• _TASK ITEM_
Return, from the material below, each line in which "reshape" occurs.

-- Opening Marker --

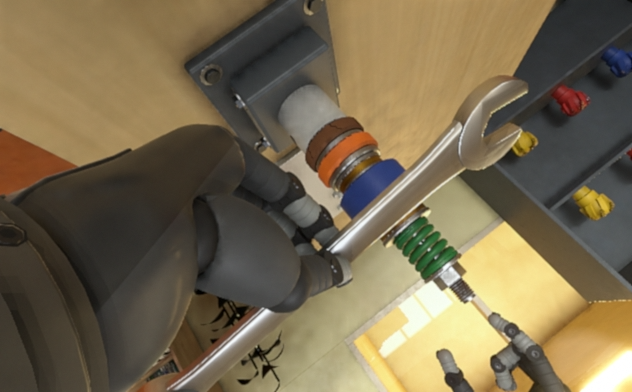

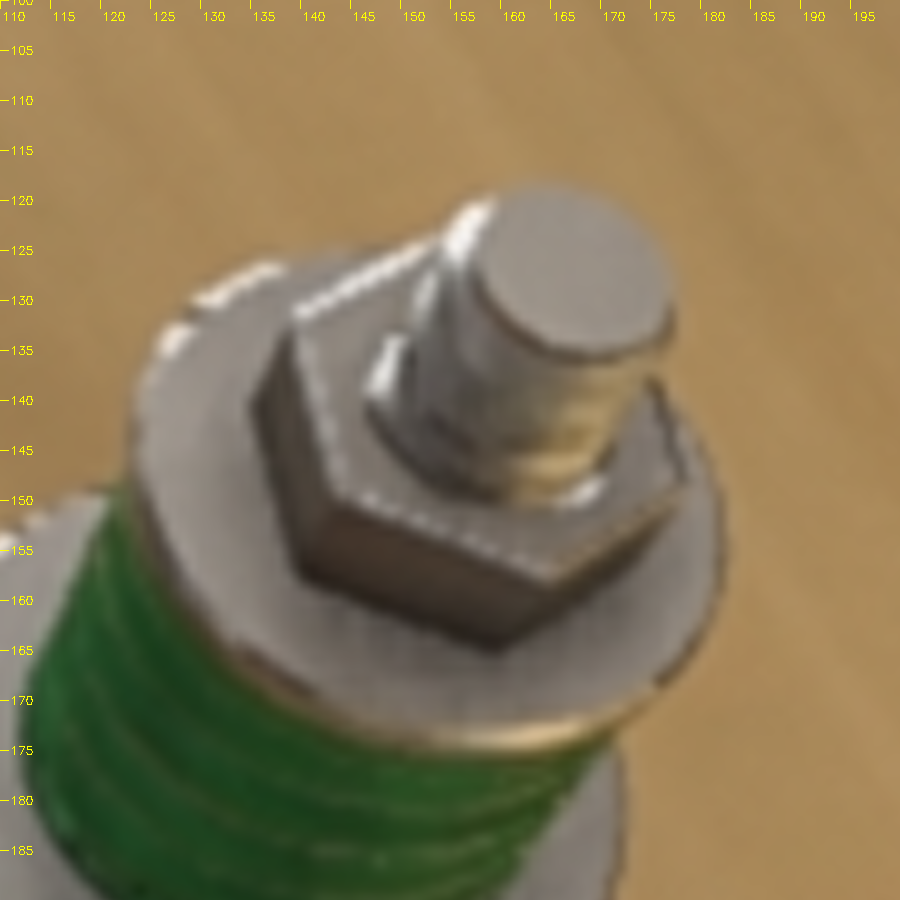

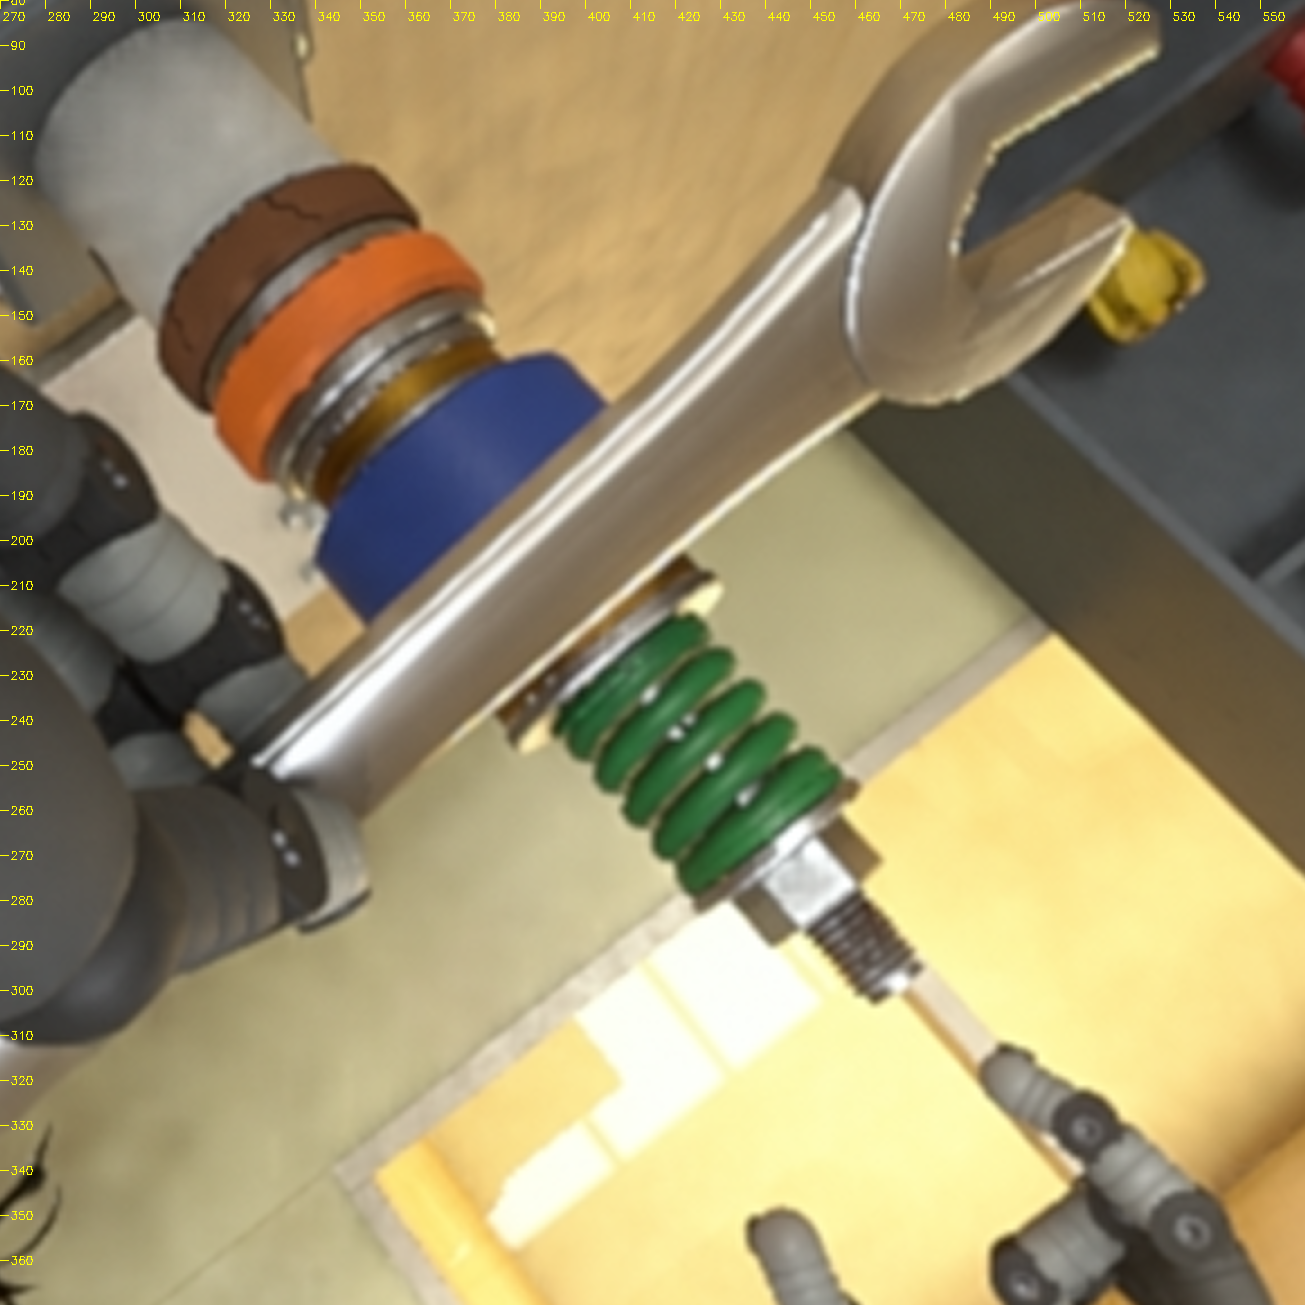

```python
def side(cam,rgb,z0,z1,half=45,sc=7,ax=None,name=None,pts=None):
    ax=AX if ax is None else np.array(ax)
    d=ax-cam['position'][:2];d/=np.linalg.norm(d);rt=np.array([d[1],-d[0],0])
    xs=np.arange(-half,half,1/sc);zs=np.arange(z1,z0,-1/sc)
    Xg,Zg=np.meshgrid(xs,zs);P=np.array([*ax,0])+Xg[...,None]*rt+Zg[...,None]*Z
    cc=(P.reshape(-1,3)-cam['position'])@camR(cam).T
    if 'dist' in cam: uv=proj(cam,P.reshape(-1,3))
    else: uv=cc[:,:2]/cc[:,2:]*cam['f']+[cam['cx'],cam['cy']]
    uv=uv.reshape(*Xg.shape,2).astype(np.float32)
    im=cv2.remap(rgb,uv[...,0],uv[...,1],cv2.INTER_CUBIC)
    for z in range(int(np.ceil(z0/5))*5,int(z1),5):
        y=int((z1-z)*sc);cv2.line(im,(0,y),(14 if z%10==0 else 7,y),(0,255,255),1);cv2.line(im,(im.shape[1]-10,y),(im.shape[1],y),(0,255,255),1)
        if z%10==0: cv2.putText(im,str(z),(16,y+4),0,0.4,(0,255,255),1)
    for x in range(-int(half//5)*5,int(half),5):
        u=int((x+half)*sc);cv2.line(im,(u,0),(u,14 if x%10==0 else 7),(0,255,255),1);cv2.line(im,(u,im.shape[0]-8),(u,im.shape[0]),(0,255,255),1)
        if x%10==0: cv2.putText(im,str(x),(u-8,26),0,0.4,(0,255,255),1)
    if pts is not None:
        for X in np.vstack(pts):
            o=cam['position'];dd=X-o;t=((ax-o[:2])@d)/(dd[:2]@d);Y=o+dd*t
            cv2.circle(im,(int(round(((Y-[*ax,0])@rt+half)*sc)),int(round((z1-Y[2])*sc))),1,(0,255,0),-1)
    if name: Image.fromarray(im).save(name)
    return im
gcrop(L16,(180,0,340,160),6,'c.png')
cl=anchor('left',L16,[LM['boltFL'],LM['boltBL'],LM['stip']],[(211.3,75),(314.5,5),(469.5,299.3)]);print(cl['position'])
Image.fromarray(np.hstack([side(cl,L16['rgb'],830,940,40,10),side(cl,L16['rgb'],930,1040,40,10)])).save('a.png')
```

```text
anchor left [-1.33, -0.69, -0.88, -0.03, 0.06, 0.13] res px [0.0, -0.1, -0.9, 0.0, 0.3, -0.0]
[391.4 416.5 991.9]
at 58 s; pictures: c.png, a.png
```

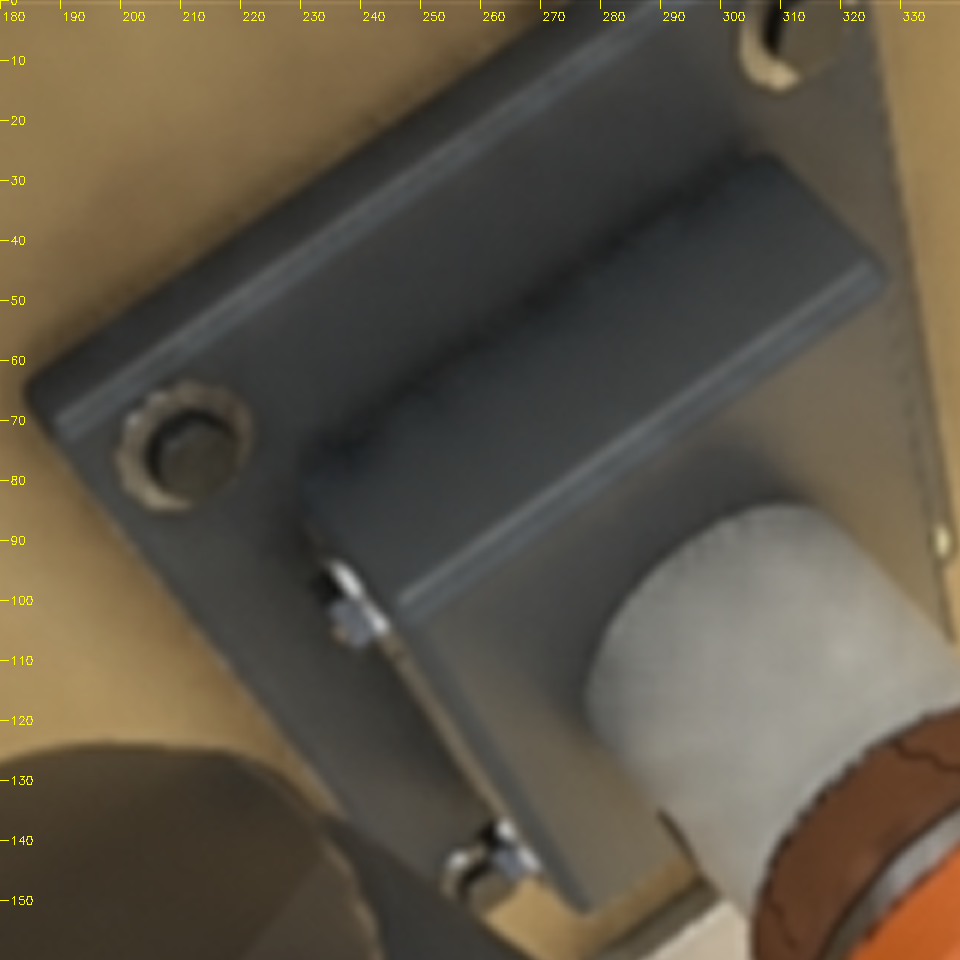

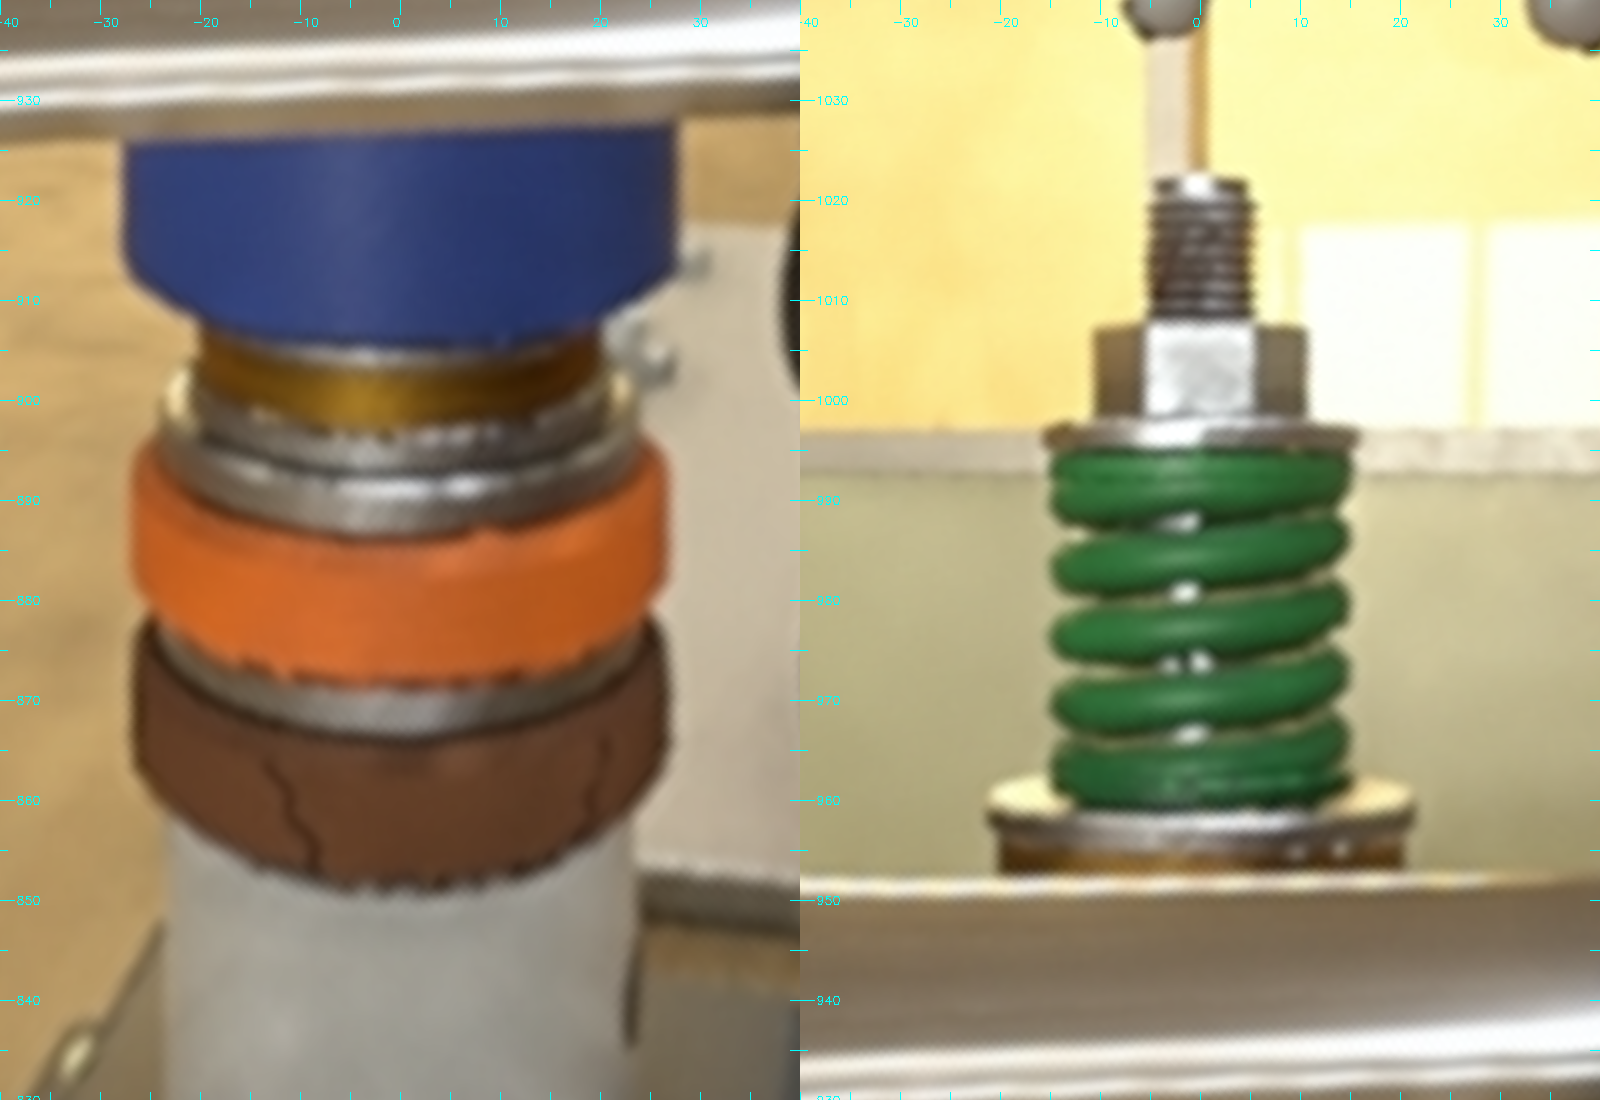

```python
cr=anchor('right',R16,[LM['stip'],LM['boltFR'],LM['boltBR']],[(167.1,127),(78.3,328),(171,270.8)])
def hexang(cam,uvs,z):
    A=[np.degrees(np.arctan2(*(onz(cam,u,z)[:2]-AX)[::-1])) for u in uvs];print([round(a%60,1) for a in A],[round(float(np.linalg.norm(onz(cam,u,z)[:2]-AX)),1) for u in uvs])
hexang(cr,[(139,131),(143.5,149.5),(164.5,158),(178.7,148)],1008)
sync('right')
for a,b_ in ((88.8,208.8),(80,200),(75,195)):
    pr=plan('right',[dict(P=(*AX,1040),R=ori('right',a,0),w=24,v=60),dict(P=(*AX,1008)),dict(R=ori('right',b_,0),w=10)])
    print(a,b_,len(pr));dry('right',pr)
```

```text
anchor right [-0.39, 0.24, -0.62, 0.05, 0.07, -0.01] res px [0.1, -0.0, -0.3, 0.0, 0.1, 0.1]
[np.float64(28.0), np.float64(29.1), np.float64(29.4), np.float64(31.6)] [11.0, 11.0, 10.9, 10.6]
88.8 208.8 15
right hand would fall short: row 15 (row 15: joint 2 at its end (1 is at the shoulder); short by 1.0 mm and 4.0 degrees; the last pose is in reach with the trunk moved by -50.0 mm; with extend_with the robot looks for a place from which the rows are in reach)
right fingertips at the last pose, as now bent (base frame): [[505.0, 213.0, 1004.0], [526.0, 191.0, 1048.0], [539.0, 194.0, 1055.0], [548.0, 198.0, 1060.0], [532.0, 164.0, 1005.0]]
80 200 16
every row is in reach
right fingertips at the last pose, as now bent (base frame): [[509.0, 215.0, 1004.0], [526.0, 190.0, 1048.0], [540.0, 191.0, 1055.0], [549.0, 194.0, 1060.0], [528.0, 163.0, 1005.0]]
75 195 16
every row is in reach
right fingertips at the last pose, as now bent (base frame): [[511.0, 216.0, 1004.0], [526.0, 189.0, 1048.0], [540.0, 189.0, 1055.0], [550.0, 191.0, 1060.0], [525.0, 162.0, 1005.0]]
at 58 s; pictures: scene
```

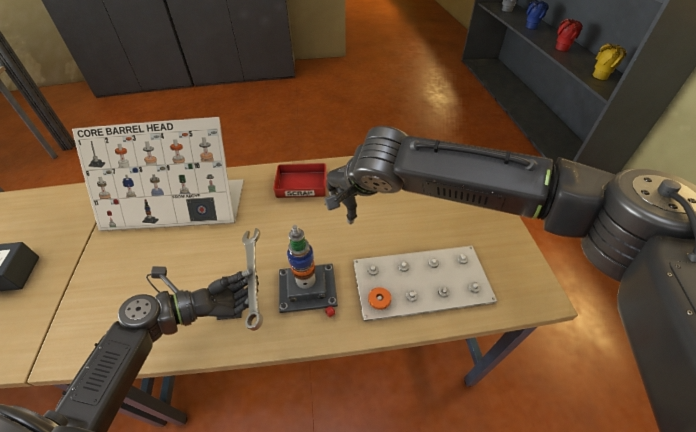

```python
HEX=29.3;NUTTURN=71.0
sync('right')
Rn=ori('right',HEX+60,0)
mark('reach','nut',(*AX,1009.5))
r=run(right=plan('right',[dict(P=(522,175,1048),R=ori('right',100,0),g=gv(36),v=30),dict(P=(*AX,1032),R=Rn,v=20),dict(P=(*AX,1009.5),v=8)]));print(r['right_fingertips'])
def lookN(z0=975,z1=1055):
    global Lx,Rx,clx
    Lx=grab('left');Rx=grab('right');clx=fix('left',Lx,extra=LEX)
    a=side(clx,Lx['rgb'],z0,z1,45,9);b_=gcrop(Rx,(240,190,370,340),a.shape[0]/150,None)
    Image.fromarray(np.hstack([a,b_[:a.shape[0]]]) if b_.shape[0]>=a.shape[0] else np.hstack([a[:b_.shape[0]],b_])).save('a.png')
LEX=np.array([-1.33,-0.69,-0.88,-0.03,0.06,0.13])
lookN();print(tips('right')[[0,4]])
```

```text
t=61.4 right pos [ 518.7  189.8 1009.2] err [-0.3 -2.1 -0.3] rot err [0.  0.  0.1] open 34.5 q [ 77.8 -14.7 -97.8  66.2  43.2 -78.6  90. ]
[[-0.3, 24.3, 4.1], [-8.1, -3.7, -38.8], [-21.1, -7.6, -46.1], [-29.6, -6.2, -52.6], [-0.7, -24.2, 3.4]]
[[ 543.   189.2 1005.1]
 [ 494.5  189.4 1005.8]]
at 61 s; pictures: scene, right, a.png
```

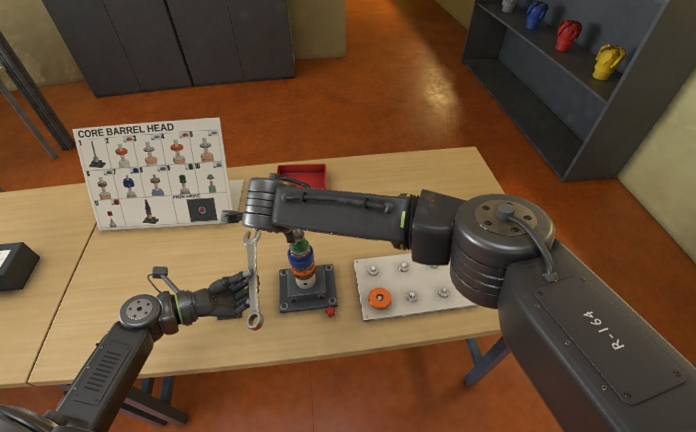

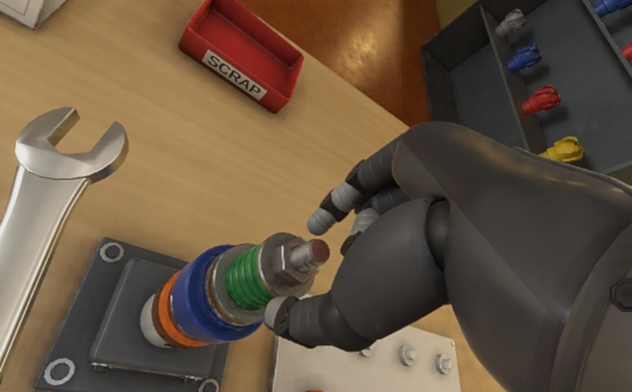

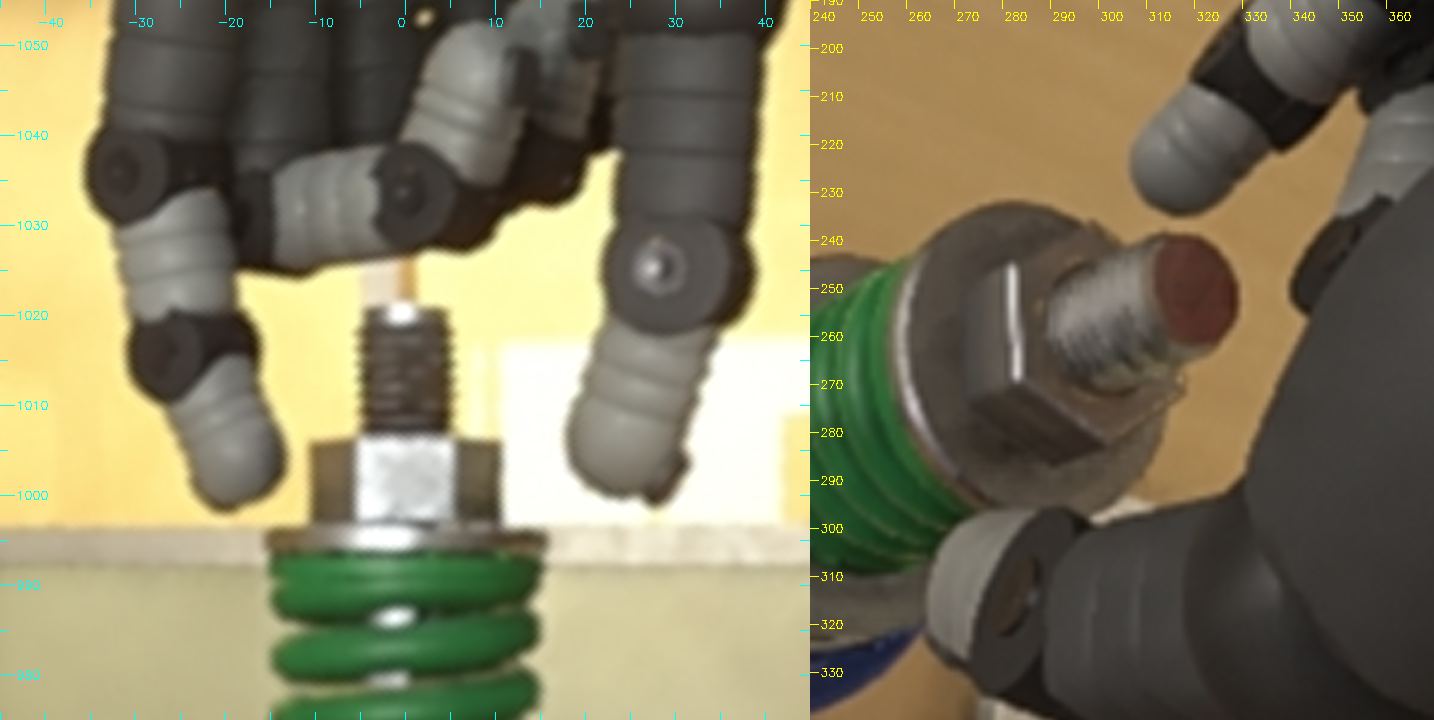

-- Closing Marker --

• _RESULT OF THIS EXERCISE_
    cc=(P.reshape(-1,3)-cam['position'])@camR(cam).T
    if 'dist' in cam: uv=proj(cam,P.reshape(-1,3))
    uv=uv.reshape(*Xg.shape,2).astype(np.float32)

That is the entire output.